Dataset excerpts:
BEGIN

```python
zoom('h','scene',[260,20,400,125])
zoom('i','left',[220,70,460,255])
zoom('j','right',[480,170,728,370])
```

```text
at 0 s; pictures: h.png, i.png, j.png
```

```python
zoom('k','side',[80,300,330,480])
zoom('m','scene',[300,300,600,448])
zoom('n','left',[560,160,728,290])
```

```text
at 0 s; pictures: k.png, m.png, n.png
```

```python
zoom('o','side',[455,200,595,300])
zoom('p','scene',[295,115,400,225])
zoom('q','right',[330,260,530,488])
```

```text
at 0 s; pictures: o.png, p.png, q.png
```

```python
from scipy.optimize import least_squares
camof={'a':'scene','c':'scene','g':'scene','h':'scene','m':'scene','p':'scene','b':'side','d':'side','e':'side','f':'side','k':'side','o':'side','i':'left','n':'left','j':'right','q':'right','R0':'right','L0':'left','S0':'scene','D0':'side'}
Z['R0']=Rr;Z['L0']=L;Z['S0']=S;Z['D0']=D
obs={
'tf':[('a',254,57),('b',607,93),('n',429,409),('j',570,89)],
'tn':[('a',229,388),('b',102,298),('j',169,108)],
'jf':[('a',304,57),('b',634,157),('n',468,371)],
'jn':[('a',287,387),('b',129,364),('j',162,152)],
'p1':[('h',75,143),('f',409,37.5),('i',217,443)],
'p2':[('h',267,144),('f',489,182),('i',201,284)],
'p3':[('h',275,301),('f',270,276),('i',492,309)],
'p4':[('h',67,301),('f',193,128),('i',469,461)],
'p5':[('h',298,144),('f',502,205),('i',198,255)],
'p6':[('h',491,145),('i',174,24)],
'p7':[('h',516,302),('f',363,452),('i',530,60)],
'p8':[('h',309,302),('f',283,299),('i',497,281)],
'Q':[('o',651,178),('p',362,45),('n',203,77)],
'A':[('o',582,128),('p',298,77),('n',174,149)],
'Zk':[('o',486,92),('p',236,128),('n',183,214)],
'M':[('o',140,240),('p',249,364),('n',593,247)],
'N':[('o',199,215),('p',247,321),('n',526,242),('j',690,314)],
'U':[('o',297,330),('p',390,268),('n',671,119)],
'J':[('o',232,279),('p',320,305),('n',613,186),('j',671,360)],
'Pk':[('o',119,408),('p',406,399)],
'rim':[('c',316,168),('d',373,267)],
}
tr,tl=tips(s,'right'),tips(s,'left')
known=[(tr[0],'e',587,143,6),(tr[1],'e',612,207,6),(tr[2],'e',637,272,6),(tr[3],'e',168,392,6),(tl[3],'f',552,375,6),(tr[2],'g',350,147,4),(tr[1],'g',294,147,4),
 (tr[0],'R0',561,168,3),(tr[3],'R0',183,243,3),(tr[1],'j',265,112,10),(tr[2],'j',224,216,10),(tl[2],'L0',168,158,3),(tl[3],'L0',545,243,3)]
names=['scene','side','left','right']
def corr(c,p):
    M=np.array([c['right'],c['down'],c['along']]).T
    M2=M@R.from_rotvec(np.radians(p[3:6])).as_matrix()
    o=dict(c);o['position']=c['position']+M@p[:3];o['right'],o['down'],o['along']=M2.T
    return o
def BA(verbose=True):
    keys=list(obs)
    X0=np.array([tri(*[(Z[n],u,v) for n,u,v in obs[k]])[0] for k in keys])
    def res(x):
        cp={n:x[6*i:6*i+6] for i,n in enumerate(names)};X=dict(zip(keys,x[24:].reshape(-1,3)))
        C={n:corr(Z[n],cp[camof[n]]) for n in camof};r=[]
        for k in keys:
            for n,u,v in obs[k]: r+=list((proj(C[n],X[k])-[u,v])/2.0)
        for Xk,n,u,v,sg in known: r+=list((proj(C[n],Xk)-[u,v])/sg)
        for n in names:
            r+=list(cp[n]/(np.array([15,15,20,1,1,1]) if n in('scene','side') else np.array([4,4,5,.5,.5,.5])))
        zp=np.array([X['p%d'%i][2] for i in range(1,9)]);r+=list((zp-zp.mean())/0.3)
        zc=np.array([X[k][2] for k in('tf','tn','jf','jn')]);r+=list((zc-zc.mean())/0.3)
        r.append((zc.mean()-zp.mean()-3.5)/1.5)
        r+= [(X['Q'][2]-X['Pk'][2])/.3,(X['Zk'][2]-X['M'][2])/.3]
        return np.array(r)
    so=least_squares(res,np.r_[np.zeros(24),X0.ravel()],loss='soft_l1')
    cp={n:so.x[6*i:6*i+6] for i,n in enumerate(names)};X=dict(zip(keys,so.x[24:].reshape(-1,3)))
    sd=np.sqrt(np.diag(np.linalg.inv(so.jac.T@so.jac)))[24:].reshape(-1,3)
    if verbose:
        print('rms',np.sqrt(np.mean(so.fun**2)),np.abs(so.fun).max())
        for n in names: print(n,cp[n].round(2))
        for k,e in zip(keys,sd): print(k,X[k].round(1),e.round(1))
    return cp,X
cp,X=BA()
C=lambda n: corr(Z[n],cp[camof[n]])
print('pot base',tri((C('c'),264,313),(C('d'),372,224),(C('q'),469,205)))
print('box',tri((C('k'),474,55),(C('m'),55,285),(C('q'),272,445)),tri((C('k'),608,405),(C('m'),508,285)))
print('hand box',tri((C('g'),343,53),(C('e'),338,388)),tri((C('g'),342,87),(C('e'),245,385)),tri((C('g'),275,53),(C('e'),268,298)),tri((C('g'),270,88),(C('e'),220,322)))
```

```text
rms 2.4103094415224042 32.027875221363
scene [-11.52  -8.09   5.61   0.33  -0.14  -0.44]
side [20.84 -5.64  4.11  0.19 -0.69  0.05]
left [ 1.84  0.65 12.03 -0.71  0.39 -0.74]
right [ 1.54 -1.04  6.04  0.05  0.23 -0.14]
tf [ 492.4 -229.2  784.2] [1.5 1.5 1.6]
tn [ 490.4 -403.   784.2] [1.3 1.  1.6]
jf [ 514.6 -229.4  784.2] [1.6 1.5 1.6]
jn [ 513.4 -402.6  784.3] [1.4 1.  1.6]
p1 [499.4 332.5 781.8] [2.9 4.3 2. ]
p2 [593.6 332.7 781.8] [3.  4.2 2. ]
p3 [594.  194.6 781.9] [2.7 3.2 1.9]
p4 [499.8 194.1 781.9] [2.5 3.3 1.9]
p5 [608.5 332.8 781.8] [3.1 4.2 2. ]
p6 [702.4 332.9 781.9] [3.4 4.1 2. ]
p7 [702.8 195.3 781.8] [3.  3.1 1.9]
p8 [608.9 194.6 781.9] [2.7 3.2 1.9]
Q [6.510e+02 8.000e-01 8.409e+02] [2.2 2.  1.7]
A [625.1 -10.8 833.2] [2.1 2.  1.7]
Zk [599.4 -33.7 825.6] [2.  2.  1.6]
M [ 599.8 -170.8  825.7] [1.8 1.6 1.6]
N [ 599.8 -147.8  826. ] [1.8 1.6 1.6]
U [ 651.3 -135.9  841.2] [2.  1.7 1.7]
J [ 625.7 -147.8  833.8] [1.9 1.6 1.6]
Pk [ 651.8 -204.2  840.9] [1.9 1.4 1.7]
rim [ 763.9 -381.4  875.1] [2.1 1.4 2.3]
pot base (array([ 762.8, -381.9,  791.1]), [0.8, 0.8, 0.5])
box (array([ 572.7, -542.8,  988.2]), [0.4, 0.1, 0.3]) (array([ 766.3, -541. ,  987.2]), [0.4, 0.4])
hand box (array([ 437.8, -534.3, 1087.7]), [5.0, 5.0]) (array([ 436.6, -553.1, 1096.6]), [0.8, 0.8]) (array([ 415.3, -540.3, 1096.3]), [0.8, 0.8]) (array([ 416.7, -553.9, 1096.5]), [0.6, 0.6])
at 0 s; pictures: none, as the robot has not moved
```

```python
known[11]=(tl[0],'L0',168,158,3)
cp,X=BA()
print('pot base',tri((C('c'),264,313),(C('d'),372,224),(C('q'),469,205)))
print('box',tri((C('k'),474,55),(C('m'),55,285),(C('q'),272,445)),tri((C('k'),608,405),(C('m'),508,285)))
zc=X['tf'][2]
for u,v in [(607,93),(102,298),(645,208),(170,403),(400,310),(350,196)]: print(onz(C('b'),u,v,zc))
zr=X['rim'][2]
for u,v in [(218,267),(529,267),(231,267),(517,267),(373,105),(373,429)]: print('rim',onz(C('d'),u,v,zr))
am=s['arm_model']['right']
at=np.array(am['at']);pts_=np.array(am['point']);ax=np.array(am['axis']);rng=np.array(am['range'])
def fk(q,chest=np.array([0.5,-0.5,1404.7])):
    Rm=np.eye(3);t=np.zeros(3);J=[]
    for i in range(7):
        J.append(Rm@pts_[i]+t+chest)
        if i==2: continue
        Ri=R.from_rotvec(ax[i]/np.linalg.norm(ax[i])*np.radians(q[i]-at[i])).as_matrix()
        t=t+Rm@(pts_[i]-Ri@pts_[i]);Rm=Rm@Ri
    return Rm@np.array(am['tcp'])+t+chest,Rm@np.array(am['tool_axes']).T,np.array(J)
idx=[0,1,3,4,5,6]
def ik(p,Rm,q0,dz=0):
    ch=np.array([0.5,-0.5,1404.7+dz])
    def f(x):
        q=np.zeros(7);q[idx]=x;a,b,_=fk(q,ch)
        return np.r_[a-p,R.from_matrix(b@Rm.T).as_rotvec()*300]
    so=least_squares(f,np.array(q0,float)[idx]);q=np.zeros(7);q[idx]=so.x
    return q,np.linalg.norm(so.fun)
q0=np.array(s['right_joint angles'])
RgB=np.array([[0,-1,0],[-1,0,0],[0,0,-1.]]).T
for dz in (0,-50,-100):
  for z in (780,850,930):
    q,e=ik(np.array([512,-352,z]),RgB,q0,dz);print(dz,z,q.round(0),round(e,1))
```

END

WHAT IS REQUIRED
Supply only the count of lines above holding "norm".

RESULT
2